I then met Neil Kitchen, a neurosurgeon. He showed me the X-rays, which showed the golf ball-sized tumour - a benign Meningioma - deeply embedded in the left side of my brain. My first question to Neil Kitchen was: “Will I survive this?” And I remember him explaining that if I didn’t have surgery, it was likely the tumour would affect me so much I’d become paralysed and incapacitated within two years and dead within five. Based on this, my partner and I agreed that the operation had to go ahead, despite its potential risks.
My daughter was to be thirteen on 1st February so we scheduled the operation for the end of the month. I could not face the operation over-shadowing her birthday, but there was also a chance I might not survive the surgery or I might wake up paralysed or unable to speak.
Having worked in fashion and fitness for many years, I know personally and through the experience of working with my coaching clients how important appearances are. Your appearance can affect your confidence and how you feel about yourself. It can also affect how others perceive you. I was absolutely mortified at the thought of having my head shaved and knew how much it would upset my children. I’ve always had long hair, but I asked if the surgeon could just shave half off, which he did. It softened the blow to some extent.
I woke up after the operation to see my Mum and feel her holding my hand. Ten days recuperation followed in hospital, then three months at home. I had three plates put into my head and six screws. (I like to joke that one of the screws is loose which it is!) I fought to regain my balance and walk properly. The biggest hurdle was getting used to the pain which I continue to live with to this day.
I have had help with pain management. I used to find my tongue swelled up if I got tired or emotional, but in recent years, this has stopped happening, mainly because I pace myself well now, and use techniques I have learned through my coaching to think positively and avoid overworking. Choosing to take this path in my life has made a huge difference.

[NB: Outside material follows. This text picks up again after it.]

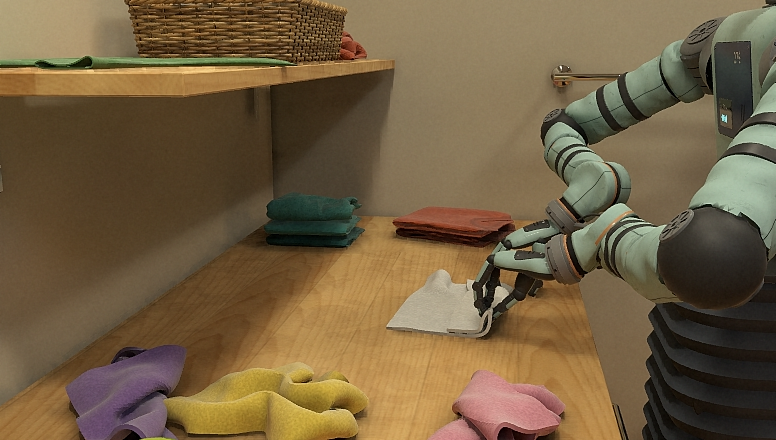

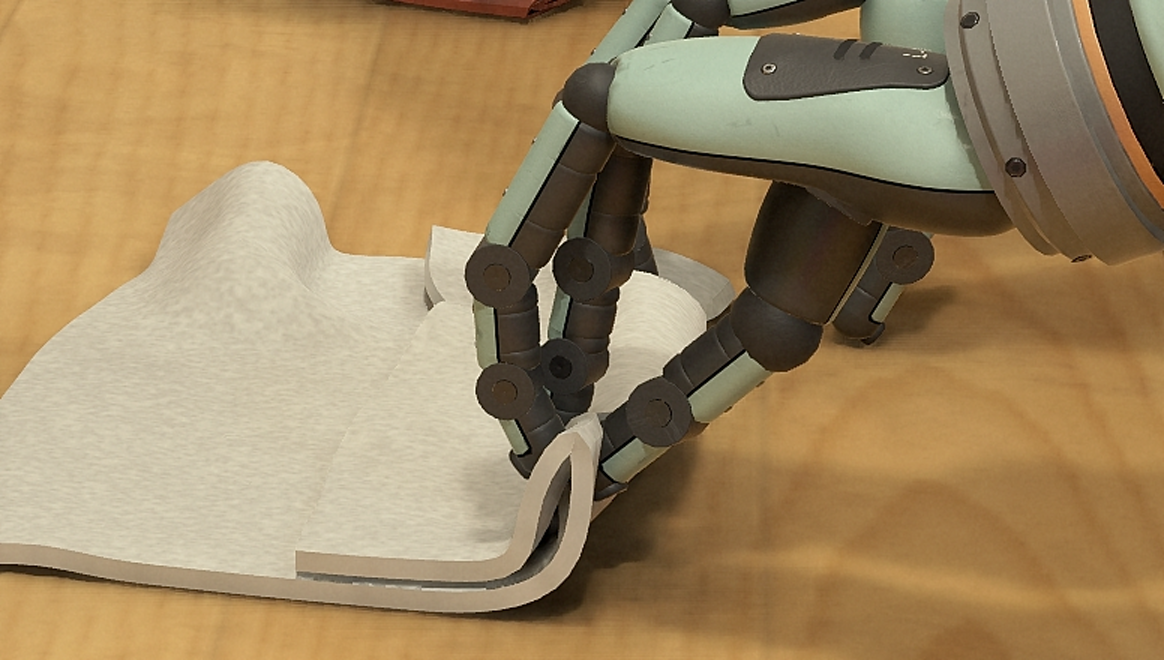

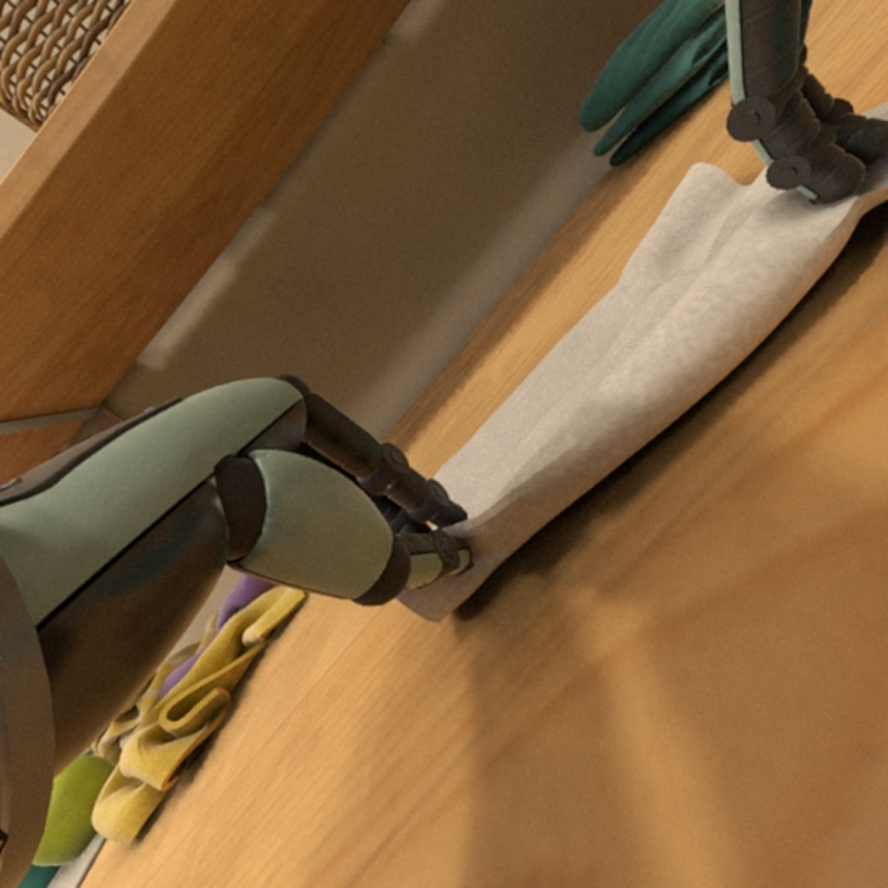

Throughout my life, the main thing I have wanted to do is help others and, one way or another, this is what I have managed to do. So, after the brain tumour treatment and recuperation, I did a life-coaching course and trained as a Master NLP Practitioner. I had been through a life-threatening illness – which terrified me – but I had overcome many fears and wanted to help others do the same. Now I help people with their confidence and courage, help them to transform themselves and deal with the challenges they face.
I have a scan every three years to check the tumour is not growing although they were able to remove all of the tumour and my surgeon is confident it will not grow back. The brain tumour - particularly the devastating time of the diagnosis and the surgery - gave me a new way of seeing the world so that insignificant things don’t bother me anymore and the experience has helped me build a new profession. I feel like a cat with nine lives; I have had various careers already and am wondering what is next for me to look forward to in my life.
I want to do more to help Brain Tumour Research, to make a difference and build awareness of the disease. I am also a big advocate that positive thinking can help people get over the hugest hurdles in their lives. Positive thinking helped me and I want to do what I can to help others believe the same.